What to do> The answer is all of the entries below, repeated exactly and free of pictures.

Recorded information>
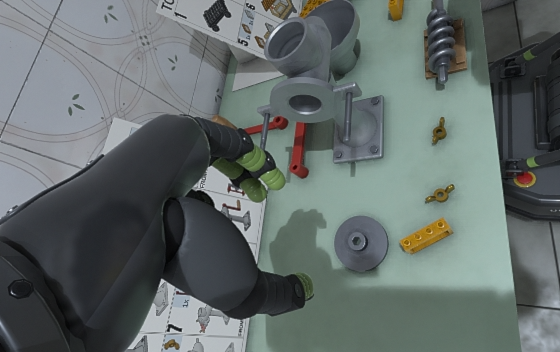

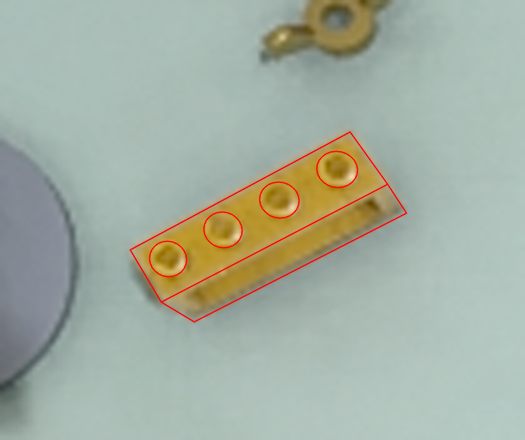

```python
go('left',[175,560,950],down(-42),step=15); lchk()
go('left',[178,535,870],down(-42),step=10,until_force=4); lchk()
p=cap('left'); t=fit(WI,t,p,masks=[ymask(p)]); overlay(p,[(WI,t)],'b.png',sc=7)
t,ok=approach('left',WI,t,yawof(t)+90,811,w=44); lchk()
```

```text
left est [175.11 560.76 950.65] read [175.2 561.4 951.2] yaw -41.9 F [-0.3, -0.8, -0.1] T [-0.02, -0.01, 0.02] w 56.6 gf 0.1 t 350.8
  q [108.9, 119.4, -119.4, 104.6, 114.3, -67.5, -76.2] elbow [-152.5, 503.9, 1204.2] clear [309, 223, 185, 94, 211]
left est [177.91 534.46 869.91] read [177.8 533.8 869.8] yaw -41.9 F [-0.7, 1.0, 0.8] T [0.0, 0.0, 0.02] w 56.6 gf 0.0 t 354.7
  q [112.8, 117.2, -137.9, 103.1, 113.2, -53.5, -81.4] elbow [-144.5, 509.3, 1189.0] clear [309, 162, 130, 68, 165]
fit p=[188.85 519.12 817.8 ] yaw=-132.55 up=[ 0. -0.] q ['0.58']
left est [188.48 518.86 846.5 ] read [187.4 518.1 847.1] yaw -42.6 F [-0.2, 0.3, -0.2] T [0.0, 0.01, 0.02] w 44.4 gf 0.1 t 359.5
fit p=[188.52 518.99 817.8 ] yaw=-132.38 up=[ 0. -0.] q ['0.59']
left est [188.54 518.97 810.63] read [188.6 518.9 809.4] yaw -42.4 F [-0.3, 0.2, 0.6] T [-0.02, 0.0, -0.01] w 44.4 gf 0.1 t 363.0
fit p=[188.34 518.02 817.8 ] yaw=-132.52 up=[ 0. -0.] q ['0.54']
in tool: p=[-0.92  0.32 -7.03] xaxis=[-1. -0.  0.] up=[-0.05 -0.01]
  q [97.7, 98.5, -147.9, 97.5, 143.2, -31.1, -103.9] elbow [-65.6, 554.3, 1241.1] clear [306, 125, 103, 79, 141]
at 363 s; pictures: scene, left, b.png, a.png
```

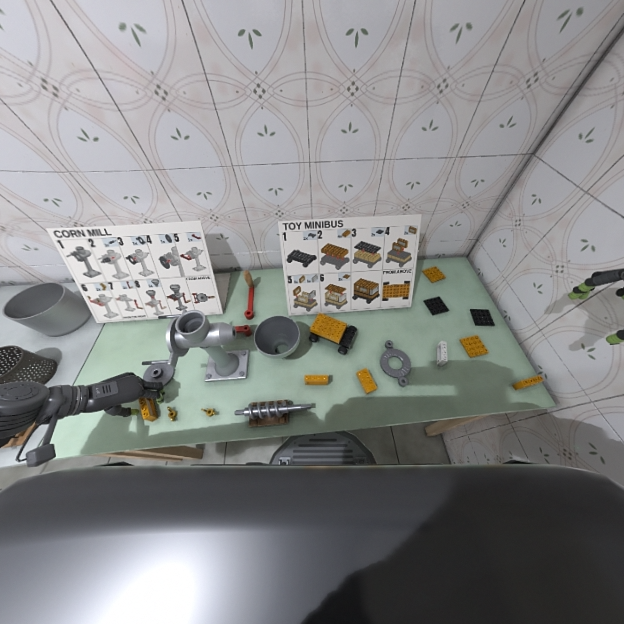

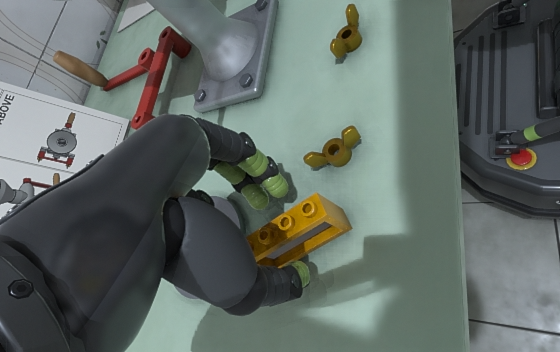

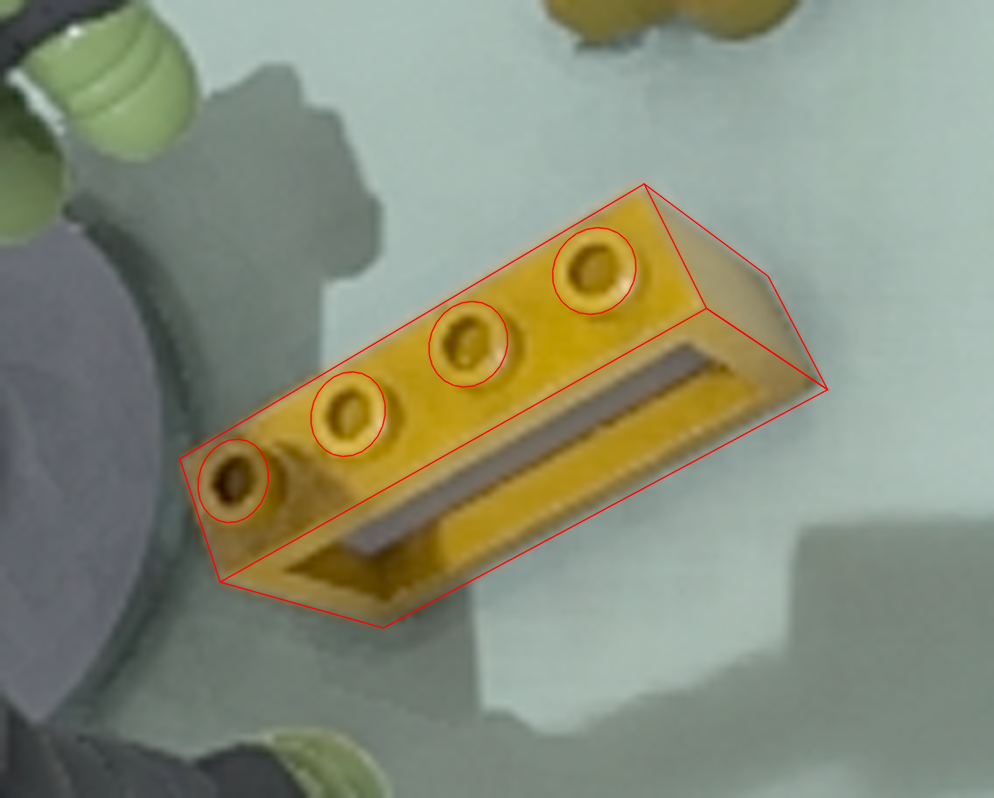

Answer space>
```python
go('left',[175,560,950],down(-42),step=15); lchk()
go('left',[178,535,870],down(-42),step=10,until_force=4); lchk()
p=cap('left'); t=fit(WI,t,p,masks=[ymask(p)]); overlay(p,[(WI,t)],'b.png',sc=7)
t,ok=approach('left',WI,t,yawof(t)+90,811,w=44); lchk()
```

```text
left est [175.11 560.76 950.65] read [175.2 561.4 951.2] yaw -41.9 F [-0.3, -0.8, -0.1] T [-0.02, -0.01, 0.02] w 56.6 gf 0.1 t 350.8
  q [108.9, 119.4, -119.4, 104.6, 114.3, -67.5, -76.2] elbow [-152.5, 503.9, 1204.2] clear [309, 223, 185, 94, 211]
left est [177.91 534.46 869.91] read [177.8 533.8 869.8] yaw -41.9 F [-0.7, 1.0, 0.8] T [0.0, 0.0, 0.02] w 56.6 gf 0.0 t 354.7
  q [112.8, 117.2, -137.9, 103.1, 113.2, -53.5, -81.4] elbow [-144.5, 509.3, 1189.0] clear [309, 162, 130, 68, 165]
fit p=[188.85 519.12 817.8 ] yaw=-132.55 up=[ 0. -0.] q ['0.58']
left est [188.48 518.86 846.5 ] read [187.4 518.1 847.1] yaw -42.6 F [-0.2, 0.3, -0.2] T [0.0, 0.01, 0.02] w 44.4 gf 0.1 t 359.5
fit p=[188.52 518.99 817.8 ] yaw=-132.38 up=[ 0. -0.] q ['0.59']
left est [188.54 518.97 810.63] read [188.6 518.9 809.4] yaw -42.4 F [-0.3, 0.2, 0.6] T [-0.02, 0.0, -0.01] w 44.4 gf 0.1 t 363.0
fit p=[188.34 518.02 817.8 ] yaw=-132.52 up=[ 0. -0.] q ['0.54']
in tool: p=[-0.92  0.32 -7.03] xaxis=[-1. -0.  0.] up=[-0.05 -0.01]
  q [97.7, 98.5, -147.9, 97.5, 143.2, -31.1, -103.9] elbow [-65.6, 554.3, 1241.1] clear [306, 125, 103, 79, 141]
at 363 s; pictures: scene, left, b.png, a.png
```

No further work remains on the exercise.